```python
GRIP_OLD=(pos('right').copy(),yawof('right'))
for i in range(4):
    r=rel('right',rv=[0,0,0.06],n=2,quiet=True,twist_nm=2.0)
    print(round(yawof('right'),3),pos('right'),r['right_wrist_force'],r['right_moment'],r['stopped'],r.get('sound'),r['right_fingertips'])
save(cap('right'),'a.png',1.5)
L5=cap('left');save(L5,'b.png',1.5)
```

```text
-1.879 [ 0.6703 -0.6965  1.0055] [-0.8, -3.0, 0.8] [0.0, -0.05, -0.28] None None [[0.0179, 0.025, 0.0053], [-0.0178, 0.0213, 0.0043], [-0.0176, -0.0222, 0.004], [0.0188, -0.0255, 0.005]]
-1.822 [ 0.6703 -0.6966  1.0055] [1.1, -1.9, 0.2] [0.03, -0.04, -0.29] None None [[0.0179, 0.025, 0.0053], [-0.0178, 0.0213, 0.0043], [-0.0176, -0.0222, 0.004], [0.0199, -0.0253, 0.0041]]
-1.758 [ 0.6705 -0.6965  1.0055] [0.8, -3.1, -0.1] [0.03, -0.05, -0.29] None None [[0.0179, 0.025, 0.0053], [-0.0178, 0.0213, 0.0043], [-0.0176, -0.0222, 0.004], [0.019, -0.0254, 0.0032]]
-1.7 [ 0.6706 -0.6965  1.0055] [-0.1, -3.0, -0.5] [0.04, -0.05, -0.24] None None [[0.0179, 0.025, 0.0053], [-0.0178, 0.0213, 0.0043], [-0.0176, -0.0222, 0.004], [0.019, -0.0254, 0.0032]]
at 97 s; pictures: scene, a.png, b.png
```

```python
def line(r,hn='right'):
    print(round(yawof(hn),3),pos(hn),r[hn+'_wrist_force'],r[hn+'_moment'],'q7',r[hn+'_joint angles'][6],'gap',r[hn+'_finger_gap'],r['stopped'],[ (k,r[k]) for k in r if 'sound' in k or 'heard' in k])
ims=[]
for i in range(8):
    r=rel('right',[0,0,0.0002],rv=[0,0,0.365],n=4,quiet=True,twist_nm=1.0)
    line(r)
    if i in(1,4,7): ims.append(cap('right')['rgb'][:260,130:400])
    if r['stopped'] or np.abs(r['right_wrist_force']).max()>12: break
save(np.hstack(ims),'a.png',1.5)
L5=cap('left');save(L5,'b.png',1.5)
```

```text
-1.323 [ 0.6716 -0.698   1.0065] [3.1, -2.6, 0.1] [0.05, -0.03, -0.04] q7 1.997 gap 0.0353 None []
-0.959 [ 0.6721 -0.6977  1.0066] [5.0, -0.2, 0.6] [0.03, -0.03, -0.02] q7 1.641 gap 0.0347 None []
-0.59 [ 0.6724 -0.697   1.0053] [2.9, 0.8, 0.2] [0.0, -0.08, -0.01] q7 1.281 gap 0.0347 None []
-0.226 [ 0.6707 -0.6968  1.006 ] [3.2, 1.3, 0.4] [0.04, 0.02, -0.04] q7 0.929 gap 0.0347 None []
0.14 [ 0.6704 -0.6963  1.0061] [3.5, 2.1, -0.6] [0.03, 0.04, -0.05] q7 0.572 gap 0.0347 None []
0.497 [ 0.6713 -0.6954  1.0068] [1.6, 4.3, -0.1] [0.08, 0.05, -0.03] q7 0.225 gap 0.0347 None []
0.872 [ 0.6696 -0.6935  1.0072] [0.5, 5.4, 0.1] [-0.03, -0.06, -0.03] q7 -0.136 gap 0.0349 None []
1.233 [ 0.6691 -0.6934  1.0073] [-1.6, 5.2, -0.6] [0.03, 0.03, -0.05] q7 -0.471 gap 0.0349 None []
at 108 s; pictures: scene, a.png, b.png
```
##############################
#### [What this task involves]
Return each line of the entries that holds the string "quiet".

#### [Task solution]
    r=rel('right',rv=[0,0,0.06],n=2,quiet=True,twist_nm=2.0)
    r=rel('right',[0,0,0.0002],rv=[0,0,0.365],n=4,quiet=True,twist_nm=1.0)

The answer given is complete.